After all, the female connection to water goes far beyond the symbolism found in literature and legend, well past the traditional symbolic links between women and the tides. In the developing countries of the world, right now, there are millions of women hauling water for their families from distant wells, rivers and lakes. According to the United Nations Population Fund, they’re walking an average of 6 km — 3.7 miles — per day to collect water. (Water weighs 8 pounds per gallon.

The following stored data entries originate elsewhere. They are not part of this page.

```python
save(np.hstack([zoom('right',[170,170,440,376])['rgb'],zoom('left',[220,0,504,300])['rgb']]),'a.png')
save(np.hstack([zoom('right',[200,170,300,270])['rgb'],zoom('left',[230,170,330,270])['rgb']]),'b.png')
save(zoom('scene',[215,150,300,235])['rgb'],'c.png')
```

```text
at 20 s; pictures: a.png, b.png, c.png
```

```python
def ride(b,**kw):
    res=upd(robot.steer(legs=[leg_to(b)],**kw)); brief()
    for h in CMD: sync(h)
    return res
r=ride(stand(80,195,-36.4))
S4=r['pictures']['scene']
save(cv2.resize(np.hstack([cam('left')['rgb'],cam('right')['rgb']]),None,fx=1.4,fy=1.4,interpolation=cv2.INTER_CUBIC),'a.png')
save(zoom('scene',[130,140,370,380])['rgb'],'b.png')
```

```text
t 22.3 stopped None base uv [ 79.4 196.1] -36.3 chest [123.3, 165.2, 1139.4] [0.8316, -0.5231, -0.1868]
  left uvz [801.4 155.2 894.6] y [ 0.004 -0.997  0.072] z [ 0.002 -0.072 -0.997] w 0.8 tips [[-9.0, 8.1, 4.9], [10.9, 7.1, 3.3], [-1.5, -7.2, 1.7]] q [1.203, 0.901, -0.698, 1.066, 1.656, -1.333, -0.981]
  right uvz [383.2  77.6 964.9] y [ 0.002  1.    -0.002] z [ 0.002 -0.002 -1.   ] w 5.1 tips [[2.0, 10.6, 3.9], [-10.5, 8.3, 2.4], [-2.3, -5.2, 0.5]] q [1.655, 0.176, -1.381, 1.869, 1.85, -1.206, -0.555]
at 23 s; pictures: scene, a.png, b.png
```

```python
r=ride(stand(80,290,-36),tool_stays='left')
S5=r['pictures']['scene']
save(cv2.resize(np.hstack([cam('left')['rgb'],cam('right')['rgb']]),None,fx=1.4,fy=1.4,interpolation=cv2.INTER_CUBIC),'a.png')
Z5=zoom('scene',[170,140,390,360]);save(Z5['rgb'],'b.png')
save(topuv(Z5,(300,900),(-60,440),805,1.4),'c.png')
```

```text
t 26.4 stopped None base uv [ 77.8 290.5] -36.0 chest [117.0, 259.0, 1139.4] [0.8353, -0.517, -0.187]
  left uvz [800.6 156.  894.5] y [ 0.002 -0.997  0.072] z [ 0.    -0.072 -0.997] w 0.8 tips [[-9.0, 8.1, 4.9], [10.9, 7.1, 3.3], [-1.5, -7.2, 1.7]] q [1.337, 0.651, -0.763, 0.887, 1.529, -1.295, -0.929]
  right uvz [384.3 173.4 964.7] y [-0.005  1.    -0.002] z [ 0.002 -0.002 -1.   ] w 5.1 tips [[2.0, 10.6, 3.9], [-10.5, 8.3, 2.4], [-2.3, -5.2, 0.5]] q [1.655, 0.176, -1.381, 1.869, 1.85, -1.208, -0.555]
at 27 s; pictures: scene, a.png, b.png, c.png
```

Think about carrying a bucket of it for miles.) In conflict zones around the world, from Darfur to Latin America, they are risking their very lives as they walk those dangerous miles for water — and they’re carrying life itself back to their families.
Here in the U.S., where water is as close as the nearest tap, girls can look up to role models we can all admire — Christine Todd Whitman and Lisa Jackson, past and present administrators of the Environmental Protection Agency (EPA). During her tenure as head of the EPA, Whitman tightened standards for arsenic in drinking water and grappled with the Bush Administration’s efforts to sweep climate change discussions under the rug. Following Whitman’s successor, the feckless Stephen Johnson, current EPA Administrator Lisa Jackson is proving to be another woman of courage and commitment. Coming into the role with a couple of chemical engineering degrees and long experience in environmental protection at the state and federal levels certainly doesn’t hurt. Her big test will be how she handles the chromium-6 issue — wrangling the heated debate between science and hysteria surrounding the contaminant and appropriate limits in drinking water.
Speaking of the EPA, the agency is helping Girl Scouts gain insight into water issues as young women from Brownies to Seniors earn their Water Drop patch, working their way through a beautifully crafted manual on water created in partnership with the Girl Scouts of America.
Boy Scouts can earn a Soil and Water Conservation merit badge, and they tackle water-and-oil questions in merit badges for chemistry and environmental science. But if they want to dive deeper into water, they’re better off taking their swim tests — the most recent entry on BSA’s book list for soil and water conservation is a decade old.
Come on, fellas. Here in the U.S., scientific literacy — and water literacy — are growing more important every day. Perhaps our Girl Scouts (and the leaders many of those young women will become) will help us understand and manage the pressing issues surrounding our water supply by choosing to become the next generation of scientists and engineers.
Back in the developing nations, the need is more basic and more desperate. After hours of bringing water back to their homes, millions of women have to make the decision — a real-life Sophie’s Choice — between supplying their growing children or washing their babies. Slake their thirst or clean their butts? Both are vital. Our mission should be to ease their burden — to make household water more locally available, and safer, so those women can keep their families healthy.
So as we fill up vases today for bouquets of cut flowers, let’s not neglect to think about women and water… and to learn something from them about protecting the resource that sustains us all.